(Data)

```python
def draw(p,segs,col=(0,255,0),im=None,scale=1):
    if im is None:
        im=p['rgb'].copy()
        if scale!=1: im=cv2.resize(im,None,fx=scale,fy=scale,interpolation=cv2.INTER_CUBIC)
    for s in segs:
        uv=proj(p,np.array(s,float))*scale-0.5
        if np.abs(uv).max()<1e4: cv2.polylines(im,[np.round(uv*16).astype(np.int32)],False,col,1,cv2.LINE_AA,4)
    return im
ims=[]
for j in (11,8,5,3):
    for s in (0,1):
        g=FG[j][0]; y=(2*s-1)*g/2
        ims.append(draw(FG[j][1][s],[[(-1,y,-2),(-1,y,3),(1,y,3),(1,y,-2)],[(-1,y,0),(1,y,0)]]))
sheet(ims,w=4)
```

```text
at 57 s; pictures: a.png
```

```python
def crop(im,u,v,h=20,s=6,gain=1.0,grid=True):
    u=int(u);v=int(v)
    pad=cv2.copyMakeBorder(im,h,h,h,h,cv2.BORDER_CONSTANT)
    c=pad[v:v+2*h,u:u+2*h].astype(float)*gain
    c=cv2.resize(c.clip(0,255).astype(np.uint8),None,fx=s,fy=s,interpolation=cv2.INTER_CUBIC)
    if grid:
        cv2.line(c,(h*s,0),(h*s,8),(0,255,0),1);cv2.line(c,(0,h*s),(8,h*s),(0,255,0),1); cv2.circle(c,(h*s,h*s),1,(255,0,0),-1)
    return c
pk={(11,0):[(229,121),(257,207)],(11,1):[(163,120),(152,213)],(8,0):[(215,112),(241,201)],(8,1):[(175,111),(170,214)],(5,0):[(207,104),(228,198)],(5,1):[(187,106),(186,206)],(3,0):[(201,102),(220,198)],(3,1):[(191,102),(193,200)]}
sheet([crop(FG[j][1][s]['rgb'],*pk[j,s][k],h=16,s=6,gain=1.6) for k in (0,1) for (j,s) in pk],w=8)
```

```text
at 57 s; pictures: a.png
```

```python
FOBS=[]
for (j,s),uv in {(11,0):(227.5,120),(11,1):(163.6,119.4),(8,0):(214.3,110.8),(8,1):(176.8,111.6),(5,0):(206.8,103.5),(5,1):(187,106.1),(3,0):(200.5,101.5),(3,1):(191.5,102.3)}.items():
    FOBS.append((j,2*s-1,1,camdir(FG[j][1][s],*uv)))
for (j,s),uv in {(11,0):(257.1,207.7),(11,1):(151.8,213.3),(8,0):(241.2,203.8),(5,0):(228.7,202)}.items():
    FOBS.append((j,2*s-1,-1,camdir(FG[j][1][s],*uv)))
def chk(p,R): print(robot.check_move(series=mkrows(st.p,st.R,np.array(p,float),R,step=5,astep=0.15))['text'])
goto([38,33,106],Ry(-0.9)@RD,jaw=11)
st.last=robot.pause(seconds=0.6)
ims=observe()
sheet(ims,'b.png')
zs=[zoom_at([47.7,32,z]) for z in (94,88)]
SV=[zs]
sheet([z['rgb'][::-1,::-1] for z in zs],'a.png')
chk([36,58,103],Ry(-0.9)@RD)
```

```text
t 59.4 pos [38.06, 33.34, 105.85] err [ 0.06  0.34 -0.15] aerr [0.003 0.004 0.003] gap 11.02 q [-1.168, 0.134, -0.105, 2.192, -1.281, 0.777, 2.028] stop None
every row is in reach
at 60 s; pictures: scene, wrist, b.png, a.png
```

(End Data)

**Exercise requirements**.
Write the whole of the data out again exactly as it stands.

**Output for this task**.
```python
def draw(p,segs,col=(0,255,0),im=None,scale=1):
    if im is None:
        im=p['rgb'].copy()
        if scale!=1: im=cv2.resize(im,None,fx=scale,fy=scale,interpolation=cv2.INTER_CUBIC)
    for s in segs:
        uv=proj(p,np.array(s,float))*scale-0.5
        if np.abs(uv).max()<1e4: cv2.polylines(im,[np.round(uv*16).astype(np.int32)],False,col,1,cv2.LINE_AA,4)
    return im
ims=[]
for j in (11,8,5,3):
    for s in (0,1):
        g=FG[j][0]; y=(2*s-1)*g/2
        ims.append(draw(FG[j][1][s],[[(-1,y,-2),(-1,y,3),(1,y,3),(1,y,-2)],[(-1,y,0),(1,y,0)]]))
sheet(ims,w=4)
```

```text
at 57 s; pictures: a.png
```

```python
def crop(im,u,v,h=20,s=6,gain=1.0,grid=True):
    u=int(u);v=int(v)
    pad=cv2.copyMakeBorder(im,h,h,h,h,cv2.BORDER_CONSTANT)
    c=pad[v:v+2*h,u:u+2*h].astype(float)*gain
    c=cv2.resize(c.clip(0,255).astype(np.uint8),None,fx=s,fy=s,interpolation=cv2.INTER_CUBIC)
    if grid:
        cv2.line(c,(h*s,0),(h*s,8),(0,255,0),1);cv2.line(c,(0,h*s),(8,h*s),(0,255,0),1); cv2.circle(c,(h*s,h*s),1,(255,0,0),-1)
    return c
pk={(11,0):[(229,121),(257,207)],(11,1):[(163,120),(152,213)],(8,0):[(215,112),(241,201)],(8,1):[(175,111),(170,214)],(5,0):[(207,104),(228,198)],(5,1):[(187,106),(186,206)],(3,0):[(201,102),(220,198)],(3,1):[(191,102),(193,200)]}
sheet([crop(FG[j][1][s]['rgb'],*pk[j,s][k],h=16,s=6,gain=1.6) for k in (0,1) for (j,s) in pk],w=8)
```

```text
at 57 s; pictures: a.png
```

```python
FOBS=[]
for (j,s),uv in {(11,0):(227.5,120),(11,1):(163.6,119.4),(8,0):(214.3,110.8),(8,1):(176.8,111.6),(5,0):(206.8,103.5),(5,1):(187,106.1),(3,0):(200.5,101.5),(3,1):(191.5,102.3)}.items():
    FOBS.append((j,2*s-1,1,camdir(FG[j][1][s],*uv)))
for (j,s),uv in {(11,0):(257.1,207.7),(11,1):(151.8,213.3),(8,0):(241.2,203.8),(5,0):(228.7,202)}.items():
    FOBS.append((j,2*s-1,-1,camdir(FG[j][1][s],*uv)))
def chk(p,R): print(robot.check_move(series=mkrows(st.p,st.R,np.array(p,float),R,step=5,astep=0.15))['text'])
goto([38,33,106],Ry(-0.9)@RD,jaw=11)
st.last=robot.pause(seconds=0.6)
ims=observe()
sheet(ims,'b.png')
zs=[zoom_at([47.7,32,z]) for z in (94,88)]
SV=[zs]
sheet([z['rgb'][::-1,::-1] for z in zs],'a.png')
chk([36,58,103],Ry(-0.9)@RD)
```

```text
t 59.4 pos [38.06, 33.34, 105.85] err [ 0.06  0.34 -0.15] aerr [0.003 0.004 0.003] gap 11.02 q [-1.168, 0.134, -0.105, 2.192, -1.281, 0.777, 2.028] stop None
every row is in reach
at 60 s; pictures: scene, wrist, b.png, a.png
```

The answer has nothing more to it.